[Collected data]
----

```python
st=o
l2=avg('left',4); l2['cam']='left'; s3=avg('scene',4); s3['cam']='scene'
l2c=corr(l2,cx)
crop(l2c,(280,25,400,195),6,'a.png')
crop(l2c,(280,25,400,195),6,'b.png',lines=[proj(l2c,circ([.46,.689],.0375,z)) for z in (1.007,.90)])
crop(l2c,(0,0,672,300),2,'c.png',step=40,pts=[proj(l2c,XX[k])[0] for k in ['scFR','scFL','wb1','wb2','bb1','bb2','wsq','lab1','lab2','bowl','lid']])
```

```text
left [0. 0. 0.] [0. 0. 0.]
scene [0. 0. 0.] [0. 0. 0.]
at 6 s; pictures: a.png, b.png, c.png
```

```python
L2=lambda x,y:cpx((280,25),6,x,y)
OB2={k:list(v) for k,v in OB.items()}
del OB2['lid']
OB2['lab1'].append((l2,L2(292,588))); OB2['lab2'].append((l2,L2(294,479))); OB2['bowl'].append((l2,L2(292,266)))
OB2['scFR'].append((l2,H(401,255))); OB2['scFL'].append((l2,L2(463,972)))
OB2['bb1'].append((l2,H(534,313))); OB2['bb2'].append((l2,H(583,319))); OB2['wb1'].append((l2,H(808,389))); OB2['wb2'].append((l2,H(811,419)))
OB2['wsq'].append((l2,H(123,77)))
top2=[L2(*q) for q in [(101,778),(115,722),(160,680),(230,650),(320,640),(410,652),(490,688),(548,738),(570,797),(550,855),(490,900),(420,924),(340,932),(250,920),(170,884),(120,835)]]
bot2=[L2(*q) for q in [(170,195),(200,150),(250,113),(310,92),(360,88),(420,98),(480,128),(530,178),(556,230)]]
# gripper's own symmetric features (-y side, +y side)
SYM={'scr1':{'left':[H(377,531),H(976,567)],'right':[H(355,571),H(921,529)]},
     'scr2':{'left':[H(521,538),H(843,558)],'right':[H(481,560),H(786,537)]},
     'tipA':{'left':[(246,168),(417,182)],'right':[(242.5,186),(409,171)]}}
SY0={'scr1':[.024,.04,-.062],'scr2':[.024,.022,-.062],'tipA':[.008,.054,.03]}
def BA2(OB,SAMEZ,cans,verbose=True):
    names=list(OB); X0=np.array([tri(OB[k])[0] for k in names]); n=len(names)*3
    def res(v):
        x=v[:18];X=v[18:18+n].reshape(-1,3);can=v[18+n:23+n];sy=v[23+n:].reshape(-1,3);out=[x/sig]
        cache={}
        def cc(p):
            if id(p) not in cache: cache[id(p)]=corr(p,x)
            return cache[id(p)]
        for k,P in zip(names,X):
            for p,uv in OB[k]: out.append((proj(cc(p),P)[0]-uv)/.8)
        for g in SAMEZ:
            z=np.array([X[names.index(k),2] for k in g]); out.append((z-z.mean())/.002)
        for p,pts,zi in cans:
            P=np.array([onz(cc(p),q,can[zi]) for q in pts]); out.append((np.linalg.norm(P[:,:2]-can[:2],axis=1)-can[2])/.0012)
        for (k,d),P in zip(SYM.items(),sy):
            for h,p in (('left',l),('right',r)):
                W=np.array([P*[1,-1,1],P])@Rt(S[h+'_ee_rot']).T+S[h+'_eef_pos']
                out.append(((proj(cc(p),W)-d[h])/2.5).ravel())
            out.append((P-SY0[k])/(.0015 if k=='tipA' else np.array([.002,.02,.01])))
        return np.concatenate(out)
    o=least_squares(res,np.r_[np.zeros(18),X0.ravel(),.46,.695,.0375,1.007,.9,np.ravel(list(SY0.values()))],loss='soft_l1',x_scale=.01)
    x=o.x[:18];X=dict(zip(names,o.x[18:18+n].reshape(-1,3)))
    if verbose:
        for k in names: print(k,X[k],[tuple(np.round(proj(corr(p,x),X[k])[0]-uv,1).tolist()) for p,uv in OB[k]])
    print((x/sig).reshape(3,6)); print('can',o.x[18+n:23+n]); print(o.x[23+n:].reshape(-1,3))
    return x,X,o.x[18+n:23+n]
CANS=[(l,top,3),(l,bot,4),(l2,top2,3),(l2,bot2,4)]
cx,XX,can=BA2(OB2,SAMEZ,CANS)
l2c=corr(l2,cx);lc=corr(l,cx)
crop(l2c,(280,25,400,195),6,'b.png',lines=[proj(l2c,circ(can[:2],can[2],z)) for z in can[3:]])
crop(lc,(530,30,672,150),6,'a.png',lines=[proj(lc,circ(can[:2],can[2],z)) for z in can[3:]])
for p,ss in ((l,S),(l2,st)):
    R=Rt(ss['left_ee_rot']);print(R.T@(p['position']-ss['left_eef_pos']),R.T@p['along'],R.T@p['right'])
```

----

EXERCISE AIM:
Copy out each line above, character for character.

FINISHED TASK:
```python
st=o
l2=avg('left',4); l2['cam']='left'; s3=avg('scene',4); s3['cam']='scene'
l2c=corr(l2,cx)
crop(l2c,(280,25,400,195),6,'a.png')
crop(l2c,(280,25,400,195),6,'b.png',lines=[proj(l2c,circ([.46,.689],.0375,z)) for z in (1.007,.90)])
crop(l2c,(0,0,672,300),2,'c.png',step=40,pts=[proj(l2c,XX[k])[0] for k in ['scFR','scFL','wb1','wb2','bb1','bb2','wsq','lab1','lab2','bowl','lid']])
```

```text
left [0. 0. 0.] [0. 0. 0.]
scene [0. 0. 0.] [0. 0. 0.]
at 6 s; pictures: a.png, b.png, c.png
```

```python
L2=lambda x,y:cpx((280,25),6,x,y)
OB2={k:list(v) for k,v in OB.items()}
del OB2['lid']
OB2['lab1'].append((l2,L2(292,588))); OB2['lab2'].append((l2,L2(294,479))); OB2['bowl'].append((l2,L2(292,266)))
OB2['scFR'].append((l2,H(401,255))); OB2['scFL'].append((l2,L2(463,972)))
OB2['bb1'].append((l2,H(534,313))); OB2['bb2'].append((l2,H(583,319))); OB2['wb1'].append((l2,H(808,389))); OB2['wb2'].append((l2,H(811,419)))
OB2['wsq'].append((l2,H(123,77)))
top2=[L2(*q) for q in [(101,778),(115,722),(160,680),(230,650),(320,640),(410,652),(490,688),(548,738),(570,797),(550,855),(490,900),(420,924),(340,932),(250,920),(170,884),(120,835)]]
bot2=[L2(*q) for q in [(170,195),(200,150),(250,113),(310,92),(360,88),(420,98),(480,128),(530,178),(556,230)]]
# gripper's own symmetric features (-y side, +y side)
SYM={'scr1':{'left':[H(377,531),H(976,567)],'right':[H(355,571),H(921,529)]},
     'scr2':{'left':[H(521,538),H(843,558)],'right':[H(481,560),H(786,537)]},
     'tipA':{'left':[(246,168),(417,182)],'right':[(242.5,186),(409,171)]}}
SY0={'scr1':[.024,.04,-.062],'scr2':[.024,.022,-.062],'tipA':[.008,.054,.03]}
def BA2(OB,SAMEZ,cans,verbose=True):
    names=list(OB); X0=np.array([tri(OB[k])[0] for k in names]); n=len(names)*3
    def res(v):
        x=v[:18];X=v[18:18+n].reshape(-1,3);can=v[18+n:23+n];sy=v[23+n:].reshape(-1,3);out=[x/sig]
        cache={}
        def cc(p):
            if id(p) not in cache: cache[id(p)]=corr(p,x)
            return cache[id(p)]
        for k,P in zip(names,X):
            for p,uv in OB[k]: out.append((proj(cc(p),P)[0]-uv)/.8)
        for g in SAMEZ:
            z=np.array([X[names.index(k),2] for k in g]); out.append((z-z.mean())/.002)
        for p,pts,zi in cans:
            P=np.array([onz(cc(p),q,can[zi]) for q in pts]); out.append((np.linalg.norm(P[:,:2]-can[:2],axis=1)-can[2])/.0012)
        for (k,d),P in zip(SYM.items(),sy):
            for h,p in (('left',l),('right',r)):
                W=np.array([P*[1,-1,1],P])@Rt(S[h+'_ee_rot']).T+S[h+'_eef_pos']
                out.append(((proj(cc(p),W)-d[h])/2.5).ravel())
            out.append((P-SY0[k])/(.0015 if k=='tipA' else np.array([.002,.02,.01])))
        return np.concatenate(out)
    o=least_squares(res,np.r_[np.zeros(18),X0.ravel(),.46,.695,.0375,1.007,.9,np.ravel(list(SY0.values()))],loss='soft_l1',x_scale=.01)
    x=o.x[:18];X=dict(zip(names,o.x[18:18+n].reshape(-1,3)))
    if verbose:
        for k in names: print(k,X[k],[tuple(np.round(proj(corr(p,x),X[k])[0]-uv,1).tolist()) for p,uv in OB[k]])
    print((x/sig).reshape(3,6)); print('can',o.x[18+n:23+n]); print(o.x[23+n:].reshape(-1,3))
    return x,X,o.x[18+n:23+n]
CANS=[(l,top,3),(l,bot,4),(l2,top2,3),(l2,bot2,4)]
cx,XX,can=BA2(OB2,SAMEZ,CANS)
l2c=corr(l2,cx);lc=corr(l,cx)
crop(l2c,(280,25,400,195),6,'b.png',lines=[proj(l2c,circ(can[:2],can[2],z)) for z in can[3:]])
crop(lc,(530,30,672,150),6,'a.png',lines=[proj(lc,circ(can[:2],can[2],z)) for z in can[3:]])
for p,ss in ((l,S),(l2,st)):
    R=Rt(ss['left_ee_rot']);print(R.T@(p['position']-ss['left_eef_pos']),R.T@p['along'],R.T@p['right'])
```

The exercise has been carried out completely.